Argentina: accordo capestro con il Fondo monetario internazionale
Le politiche economiche imposte dal Fmi rappresentano, al contrario, un abbraccio mortale con l’indebitamento a cui andrà incontro l’Argentina, il cui governo, a questo punto, sarà fortemente condizionato in ogni aspetto della sua politica economica e non solo, al pari degli esecutivi che verranno dopo.
“Dos años perdidos de este gobierno que había despertado expectativas tras los cuatro de neoliberalismo macrista”: questo il giudizio sferzante di Aram Aharonian, giornalista e fondatore di Telesur Tv e Jorge Marchini, docente universitario ed economista del Consejo Latinoamericano de Ciencias Sociales (Clacso).
Certo, la pressione politica e mediatica del Fondo monetario internazionale è stata costante, ma l’errore del ministro dell’Economia del presidente Alberto Fernández, Martín Guzmán, è stato quello di ritenere “ragionevole” un accordo che danneggerà diverse generazioni di argentini. A questo proposito, un altro economista, Claudio Katz, ricorda che l’attuale governo ha creato le premesse per una rinegoziazione eterna di un debito che sarà impossibile risanare per l’Argentina e sottolinea come dietro alle ultime difficoltà economiche si sia sempre celato il Fmi, a partire dal 1985, all’epoca del presidente Raúl Alfonsín, fino ai giorni drammatici del collasso economico di fine dicembre 2001 e agli effetti devastanti prodotti dal neoliberismo estremo di Mauricio Macri.
Da ora in poi, ogni trimestre, sarà il Fondo monetario internazionale a controllare l’economia argentina, ma, soprattutto, sarà lo stesso Fmi, in qualità di sovrastruttura rispetto al governo centrale, a valutare se il paese avrà raggiunto gli obiettivi sanciti da questo accordo capestro. Inoltre, evidenzia Eduardo Lucita, esponente degli Economistas de Izquierda (EDI) e dell’Autoconvocatoria por la suspensión del pago e investigación de la deuda, nel 2025 o nel 2026, l’Argentina rischia di ritrovarsi nella stessa situazione del 2001.
In un articolo dal significativo titolo “FMI y el Gobierno en el laberinto de la deuda” Lucita mette in guardia sui rischi di un possibile default in un contesto in cui le relazioni con il Fondo monetario sono decise dalla politica che, a sua volta, naviga a vista condizionata da un orizzonte elettorale.
Lo scorso 21 febbraio, di fronte al Congresso, è stata convocata una prima manifestazione di protesta all’insegna del significativo slogan Fmi o el abismo?

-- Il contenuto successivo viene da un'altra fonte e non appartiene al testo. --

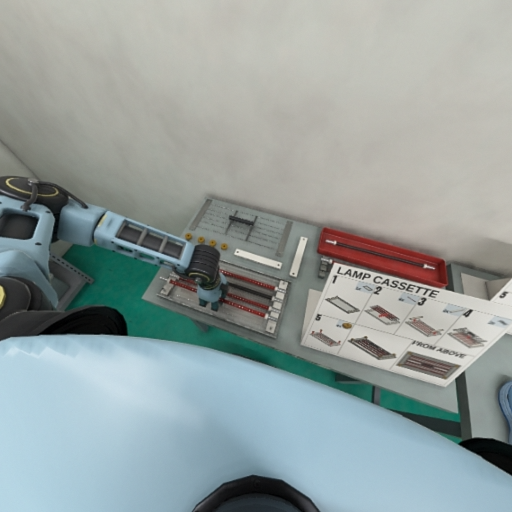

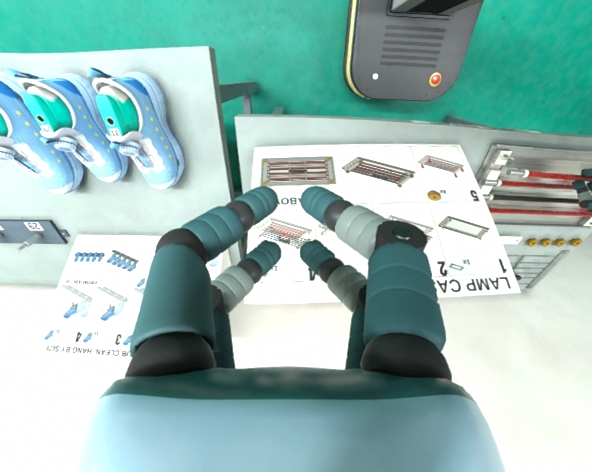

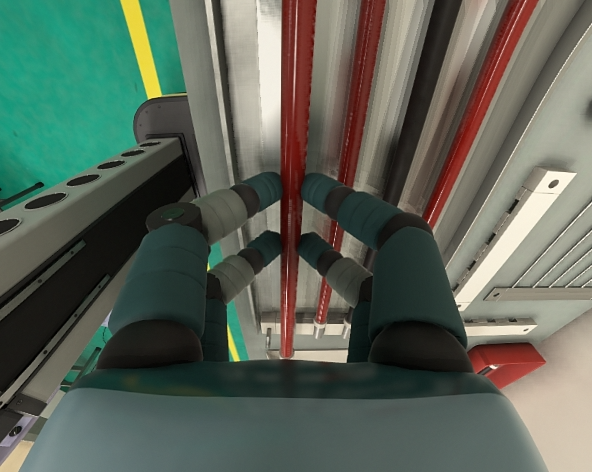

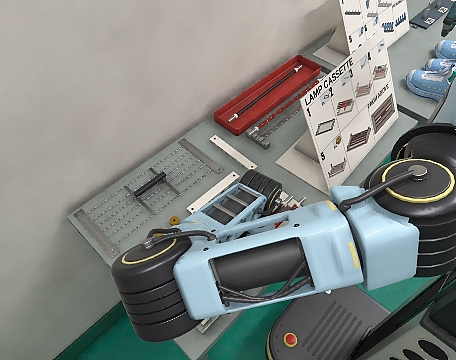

Cosa accadrebbe se l’Argentina non volesse pagare il debito, ereditato principalmente dalla presidenza macrista, e opponesse invece un rifiuto per dire basta al saccheggio del Fmi, dell’oligarchia del paese e al conseguente annullamento, de facto, della sovranità?
A chiederselo sono le organizzazioni popolari che ricordano come il 60% dei giovani viva sotto la soglia della povertà e non si capacita del motivo per cui il Frente de Todos abbia sottoscritto un accordo che condizioni in negativo il presente e il futuro di milioni di persone.
L’accordo consiste in una sorta di combinato disposto di due opzioni: “Países con Problemas de Balanza de Pagos”, definito dal Fmi come “programma di aiuto” e “Facilidades Extendidas”, un piano di rifinanziamento ogni dieci anni. Il primo obbliga il paese a rispettare delle mete fiscali e monetarie durante i primi due anni e mezzo con controlli trimestrali, mentre il secondo sancisce una serie di obiettivi che devono essere raggiunti entro il 2034.
A questo scopo il ministro dell’Economia Guzmán, per rendere meno amara la pillola, sostiene che occorre crecer para pagar, ma sono in molti a temere che l’Argentina, nel migliore dei casi, vada incontro ad una sorta di default differito.
Organizzazioni popolari e sinistra sociale ritengono invece che sia necessario battersi contro l’accordo con il Fondo monetario e sostengono che una scelta diversa, alternativa all’ennesima sottomissione al Fmi, sia possibile senza gli scenari catastrofici preannunciati da una parte della coalizione governativa per giustificare un pericoloso legame con un’organizzazione finanziaria abile ad alimentarsi e ad approfittarsi dei paesi in difficoltà economica solo per trarne vantaggio.